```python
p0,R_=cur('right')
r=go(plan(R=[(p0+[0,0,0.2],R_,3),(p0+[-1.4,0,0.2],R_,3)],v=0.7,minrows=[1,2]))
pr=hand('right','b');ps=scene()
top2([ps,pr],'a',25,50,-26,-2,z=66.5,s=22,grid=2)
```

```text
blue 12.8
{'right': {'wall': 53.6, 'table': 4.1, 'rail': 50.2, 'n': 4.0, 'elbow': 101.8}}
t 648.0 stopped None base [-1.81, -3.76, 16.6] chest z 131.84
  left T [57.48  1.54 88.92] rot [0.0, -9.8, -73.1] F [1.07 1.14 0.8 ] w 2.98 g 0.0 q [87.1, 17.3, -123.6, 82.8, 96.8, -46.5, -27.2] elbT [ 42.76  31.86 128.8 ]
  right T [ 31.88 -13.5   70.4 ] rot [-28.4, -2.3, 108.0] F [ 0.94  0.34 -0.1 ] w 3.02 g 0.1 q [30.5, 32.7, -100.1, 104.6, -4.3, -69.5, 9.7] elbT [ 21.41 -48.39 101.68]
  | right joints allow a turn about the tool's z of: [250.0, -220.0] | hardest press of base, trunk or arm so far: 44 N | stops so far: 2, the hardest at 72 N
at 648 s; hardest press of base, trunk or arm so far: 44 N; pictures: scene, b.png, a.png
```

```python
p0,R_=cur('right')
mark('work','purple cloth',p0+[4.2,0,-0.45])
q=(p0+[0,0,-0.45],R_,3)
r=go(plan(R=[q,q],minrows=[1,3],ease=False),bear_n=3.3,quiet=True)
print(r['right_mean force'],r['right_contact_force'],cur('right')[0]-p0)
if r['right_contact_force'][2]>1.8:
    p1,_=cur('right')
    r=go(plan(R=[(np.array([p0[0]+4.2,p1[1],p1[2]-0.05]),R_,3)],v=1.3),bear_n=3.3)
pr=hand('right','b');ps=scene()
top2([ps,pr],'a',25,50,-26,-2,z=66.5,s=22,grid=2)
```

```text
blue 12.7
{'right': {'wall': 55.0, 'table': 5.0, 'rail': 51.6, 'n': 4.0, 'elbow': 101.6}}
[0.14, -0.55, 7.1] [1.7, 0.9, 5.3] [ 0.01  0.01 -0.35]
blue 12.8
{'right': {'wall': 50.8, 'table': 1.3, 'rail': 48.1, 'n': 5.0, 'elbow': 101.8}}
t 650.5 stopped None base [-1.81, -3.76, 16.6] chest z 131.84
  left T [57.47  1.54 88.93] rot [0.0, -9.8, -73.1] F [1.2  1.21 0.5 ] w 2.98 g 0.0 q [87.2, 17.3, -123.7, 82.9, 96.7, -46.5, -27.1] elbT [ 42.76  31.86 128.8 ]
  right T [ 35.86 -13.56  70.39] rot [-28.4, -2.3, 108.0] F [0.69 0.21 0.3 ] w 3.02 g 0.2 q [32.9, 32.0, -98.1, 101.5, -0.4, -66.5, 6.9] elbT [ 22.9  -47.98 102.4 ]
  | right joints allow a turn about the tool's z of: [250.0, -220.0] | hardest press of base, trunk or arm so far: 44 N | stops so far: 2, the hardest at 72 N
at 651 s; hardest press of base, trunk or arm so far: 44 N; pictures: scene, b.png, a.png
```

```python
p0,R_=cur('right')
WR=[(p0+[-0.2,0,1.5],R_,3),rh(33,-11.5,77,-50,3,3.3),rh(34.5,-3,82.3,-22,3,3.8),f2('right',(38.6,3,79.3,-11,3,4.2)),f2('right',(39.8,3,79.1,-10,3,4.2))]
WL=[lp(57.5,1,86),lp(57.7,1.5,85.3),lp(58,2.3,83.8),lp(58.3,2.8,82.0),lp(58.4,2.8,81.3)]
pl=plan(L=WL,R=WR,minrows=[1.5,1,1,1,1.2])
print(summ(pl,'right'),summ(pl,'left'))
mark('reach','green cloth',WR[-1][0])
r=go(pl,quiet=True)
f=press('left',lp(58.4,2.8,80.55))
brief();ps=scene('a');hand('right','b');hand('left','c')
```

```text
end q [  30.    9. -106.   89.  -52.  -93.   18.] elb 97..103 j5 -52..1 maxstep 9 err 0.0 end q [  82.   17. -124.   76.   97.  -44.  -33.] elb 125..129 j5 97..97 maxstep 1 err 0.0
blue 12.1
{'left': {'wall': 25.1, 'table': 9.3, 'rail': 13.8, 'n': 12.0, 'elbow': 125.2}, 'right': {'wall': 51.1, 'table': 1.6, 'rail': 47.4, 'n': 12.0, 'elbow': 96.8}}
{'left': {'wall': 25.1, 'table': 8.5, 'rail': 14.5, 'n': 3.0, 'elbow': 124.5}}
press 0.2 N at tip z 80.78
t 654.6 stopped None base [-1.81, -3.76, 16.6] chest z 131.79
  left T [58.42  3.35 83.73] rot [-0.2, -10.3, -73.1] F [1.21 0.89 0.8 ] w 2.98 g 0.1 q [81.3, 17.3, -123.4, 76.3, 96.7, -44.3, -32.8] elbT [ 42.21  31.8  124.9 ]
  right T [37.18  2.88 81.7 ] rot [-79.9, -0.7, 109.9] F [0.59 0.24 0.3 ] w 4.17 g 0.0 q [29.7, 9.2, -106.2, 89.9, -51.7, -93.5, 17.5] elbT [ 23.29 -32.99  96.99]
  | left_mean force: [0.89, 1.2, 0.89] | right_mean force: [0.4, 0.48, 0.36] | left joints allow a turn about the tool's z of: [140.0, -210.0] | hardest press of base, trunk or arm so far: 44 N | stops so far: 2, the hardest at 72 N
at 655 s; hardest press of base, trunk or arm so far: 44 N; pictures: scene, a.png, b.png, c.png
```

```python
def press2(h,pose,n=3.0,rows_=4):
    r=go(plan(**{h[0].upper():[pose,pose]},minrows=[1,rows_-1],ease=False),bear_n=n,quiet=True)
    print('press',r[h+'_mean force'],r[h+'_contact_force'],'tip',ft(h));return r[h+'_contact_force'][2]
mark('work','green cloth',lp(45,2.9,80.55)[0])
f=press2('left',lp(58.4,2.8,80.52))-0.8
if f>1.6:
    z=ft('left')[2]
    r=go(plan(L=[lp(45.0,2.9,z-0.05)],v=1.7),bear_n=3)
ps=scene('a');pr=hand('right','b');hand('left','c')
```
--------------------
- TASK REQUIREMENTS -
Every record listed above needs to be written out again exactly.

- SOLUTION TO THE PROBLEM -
```python
p0,R_=cur('right')
r=go(plan(R=[(p0+[0,0,0.2],R_,3),(p0+[-1.4,0,0.2],R_,3)],v=0.7,minrows=[1,2]))
pr=hand('right','b');ps=scene()
top2([ps,pr],'a',25,50,-26,-2,z=66.5,s=22,grid=2)
```

```text
blue 12.8
{'right': {'wall': 53.6, 'table': 4.1, 'rail': 50.2, 'n': 4.0, 'elbow': 101.8}}
t 648.0 stopped None base [-1.81, -3.76, 16.6] chest z 131.84
  left T [57.48  1.54 88.92] rot [0.0, -9.8, -73.1] F [1.07 1.14 0.8 ] w 2.98 g 0.0 q [87.1, 17.3, -123.6, 82.8, 96.8, -46.5, -27.2] elbT [ 42.76  31.86 128.8 ]
  right T [ 31.88 -13.5   70.4 ] rot [-28.4, -2.3, 108.0] F [ 0.94  0.34 -0.1 ] w 3.02 g 0.1 q [30.5, 32.7, -100.1, 104.6, -4.3, -69.5, 9.7] elbT [ 21.41 -48.39 101.68]
  | right joints allow a turn about the tool's z of: [250.0, -220.0] | hardest press of base, trunk or arm so far: 44 N | stops so far: 2, the hardest at 72 N
at 648 s; hardest press of base, trunk or arm so far: 44 N; pictures: scene, b.png, a.png
```

```python
p0,R_=cur('right')
mark('work','purple cloth',p0+[4.2,0,-0.45])
q=(p0+[0,0,-0.45],R_,3)
r=go(plan(R=[q,q],minrows=[1,3],ease=False),bear_n=3.3,quiet=True)
print(r['right_mean force'],r['right_contact_force'],cur('right')[0]-p0)
if r['right_contact_force'][2]>1.8:
    p1,_=cur('right')
    r=go(plan(R=[(np.array([p0[0]+4.2,p1[1],p1[2]-0.05]),R_,3)],v=1.3),bear_n=3.3)
pr=hand('right','b');ps=scene()
top2([ps,pr],'a',25,50,-26,-2,z=66.5,s=22,grid=2)
```

```text
blue 12.7
{'right': {'wall': 55.0, 'table': 5.0, 'rail': 51.6, 'n': 4.0, 'elbow': 101.6}}
[0.14, -0.55, 7.1] [1.7, 0.9, 5.3] [ 0.01  0.01 -0.35]
blue 12.8
{'right': {'wall': 50.8, 'table': 1.3, 'rail': 48.1, 'n': 5.0, 'elbow': 101.8}}
t 650.5 stopped None base [-1.81, -3.76, 16.6] chest z 131.84
  left T [57.47  1.54 88.93] rot [0.0, -9.8, -73.1] F [1.2  1.21 0.5 ] w 2.98 g 0.0 q [87.2, 17.3, -123.7, 82.9, 96.7, -46.5, -27.1] elbT [ 42.76  31.86 128.8 ]
  right T [ 35.86 -13.56  70.39] rot [-28.4, -2.3, 108.0] F [0.69 0.21 0.3 ] w 3.02 g 0.2 q [32.9, 32.0, -98.1, 101.5, -0.4, -66.5, 6.9] elbT [ 22.9  -47.98 102.4 ]
  | right joints allow a turn about the tool's z of: [250.0, -220.0] | hardest press of base, trunk or arm so far: 44 N | stops so far: 2, the hardest at 72 N
at 651 s; hardest press of base, trunk or arm so far: 44 N; pictures: scene, b.png, a.png
```

```python
p0,R_=cur('right')
WR=[(p0+[-0.2,0,1.5],R_,3),rh(33,-11.5,77,-50,3,3.3),rh(34.5,-3,82.3,-22,3,3.8),f2('right',(38.6,3,79.3,-11,3,4.2)),f2('right',(39.8,3,79.1,-10,3,4.2))]
WL=[lp(57.5,1,86),lp(57.7,1.5,85.3),lp(58,2.3,83.8),lp(58.3,2.8,82.0),lp(58.4,2.8,81.3)]
pl=plan(L=WL,R=WR,minrows=[1.5,1,1,1,1.2])
print(summ(pl,'right'),summ(pl,'left'))
mark('reach','green cloth',WR[-1][0])
r=go(pl,quiet=True)
f=press('left',lp(58.4,2.8,80.55))
brief();ps=scene('a');hand('right','b');hand('left','c')
```

```text
end q [  30.    9. -106.   89.  -52.  -93.   18.] elb 97..103 j5 -52..1 maxstep 9 err 0.0 end q [  82.   17. -124.   76.   97.  -44.  -33.] elb 125..129 j5 97..97 maxstep 1 err 0.0
blue 12.1
{'left': {'wall': 25.1, 'table': 9.3, 'rail': 13.8, 'n': 12.0, 'elbow': 125.2}, 'right': {'wall': 51.1, 'table': 1.6, 'rail': 47.4, 'n': 12.0, 'elbow': 96.8}}
{'left': {'wall': 25.1, 'table': 8.5, 'rail': 14.5, 'n': 3.0, 'elbow': 124.5}}
press 0.2 N at tip z 80.78
t 654.6 stopped None base [-1.81, -3.76, 16.6] chest z 131.79
  left T [58.42  3.35 83.73] rot [-0.2, -10.3, -73.1] F [1.21 0.89 0.8 ] w 2.98 g 0.1 q [81.3, 17.3, -123.4, 76.3, 96.7, -44.3, -32.8] elbT [ 42.21  31.8  124.9 ]
  right T [37.18  2.88 81.7 ] rot [-79.9, -0.7, 109.9] F [0.59 0.24 0.3 ] w 4.17 g 0.0 q [29.7, 9.2, -106.2, 89.9, -51.7, -93.5, 17.5] elbT [ 23.29 -32.99  96.99]
  | left_mean force: [0.89, 1.2, 0.89] | right_mean force: [0.4, 0.48, 0.36] | left joints allow a turn about the tool's z of: [140.0, -210.0] | hardest press of base, trunk or arm so far: 44 N | stops so far: 2, the hardest at 72 N
at 655 s; hardest press of base, trunk or arm so far: 44 N; pictures: scene, a.png, b.png, c.png
```

```python
def press2(h,pose,n=3.0,rows_=4):
    r=go(plan(**{h[0].upper():[pose,pose]},minrows=[1,rows_-1],ease=False),bear_n=n,quiet=True)
    print('press',r[h+'_mean force'],r[h+'_contact_force'],'tip',ft(h));return r[h+'_contact_force'][2]
mark('work','green cloth',lp(45,2.9,80.55)[0])
f=press2('left',lp(58.4,2.8,80.52))-0.8
if f>1.6:
    z=ft('left')[2]
    r=go(plan(L=[lp(45.0,2.9,z-0.05)],v=1.7),bear_n=3)
ps=scene('a');pr=hand('right','b');hand('left','c')
```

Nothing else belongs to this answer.